Ready to get your hands dirty and D.I.T.?

Rachel Greenberger (left) and Carole Counihan at the Food and the City Conference.

by Aubree DuPlessis

“It’s about acting your way into a new way of thinking, not thinking your way into a new way of acting,” Rachel Greenberger, Director of Food Sol, an action-tank at Babson College, reminded us at last month’s Food and the City Conference. Flashes of Lorenz’s butterfly effect and quantum leaps come to mind as I reflect on her words and how one moment, sentence, or even shared experience can take us from a virtual state to a manifest state. From thought to action.

Naturally, as graduate students we spend a lot of time in a thinking state. However, wouldn’t it be nice to get outside the ivory tower once in a while? As the spirit of spring knocks at our door, I can’t help but wonder – what better way to get into an action state than by getting our hands dirty in the garden?

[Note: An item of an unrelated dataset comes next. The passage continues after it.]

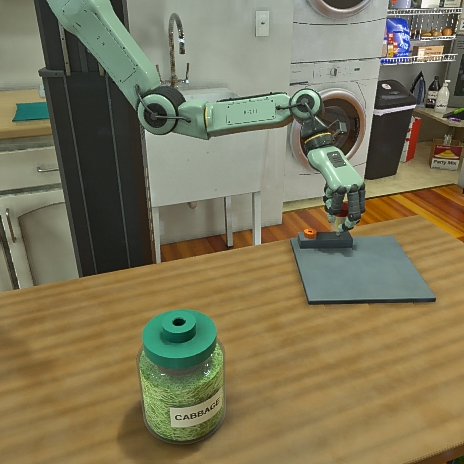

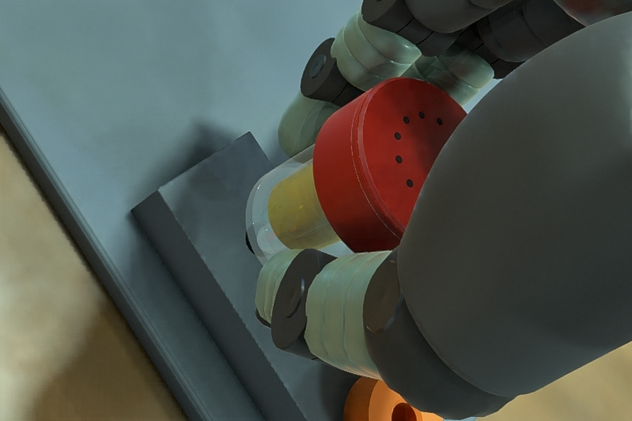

Whether motivated by economic reasons, city beautification, or dreams of an alternative food system, more and more people are growing their own food in what is often referred to as the D.I.Y or back to the land movement. Although this concept is nothing new, we urbanites face an interesting set of obstacles, especially when it comes to space. The lack of growing space may discourage some D.I.Y. folks from taking root, but Bostonians are resourceful and as a result, community garden participation around the city is at an all-time high.

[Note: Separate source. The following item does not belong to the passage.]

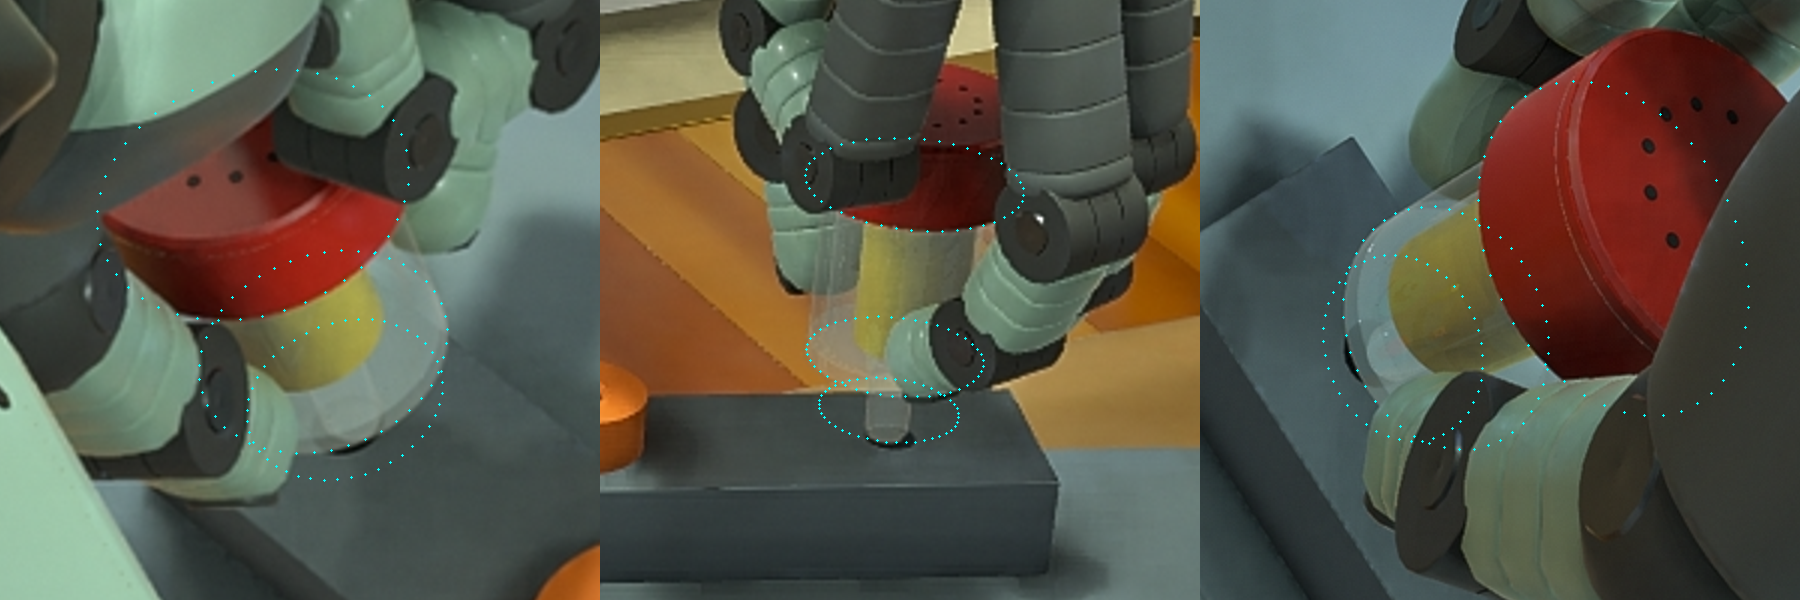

Community gardens are an excellent way to utilize limited city space, but with increased demand, we must also consider who has access to these green spaces. My work at Boston Natural Areas Network (BNAN) has illuminated the fact that although there are thousands of community garden plots, waitlists for up to a year are common. This reality makes me all the more grateful for our Gastronomy program’s privileged access to a plot at the Fenway Victory Gardens.

The Gastronomy Garden Club manifested out of the Summer 2011 Urban Agriculture course, and we started to make an impressive dent in the once-abandoned plot. As students, we theorize about issues of access and how we will improve the food system, but why wait until graduation to act on it? We have a unique opportunity to put our learning into practice right in our very own community.

The BU Gastronomy plot is roughly 30’x15,’ which is about 450 square feet and has potential to yield one ton or 2,000 pounds of produce. It’s fun to imagine all the possible ways we could enjoy 2,000 pounds of vine-ripened tomatoes, nutritious greens, and other culinary delights. Should we donate our produce to a local food pantry? Sell it at the BU Farmer’s Market? Or conduct an “Experiencing Food through the Senses” class amidst the fresh herbaceous aromas? The potential is ripe.

So let us remember: Non Satis Scire. To know is not enough. Join us on Monday, April 2, from 5-6p at 808 Commonwealth as we start making our garden a reality (no experience necessary!) Oh, and by the way, I’m over D.I.Y. – let’s D.I.T. (Do-It-Together).

Aubree is a Gastronomy student, the Produce to Pantries Intern at Boston Natural Areas Network, and a proud maker of an in-home vermicomposting system. She dreams of someday opening the lid to find the industrious worms taking a break – dressed in bow-ties and top hats, dancin’ like no one’s watching.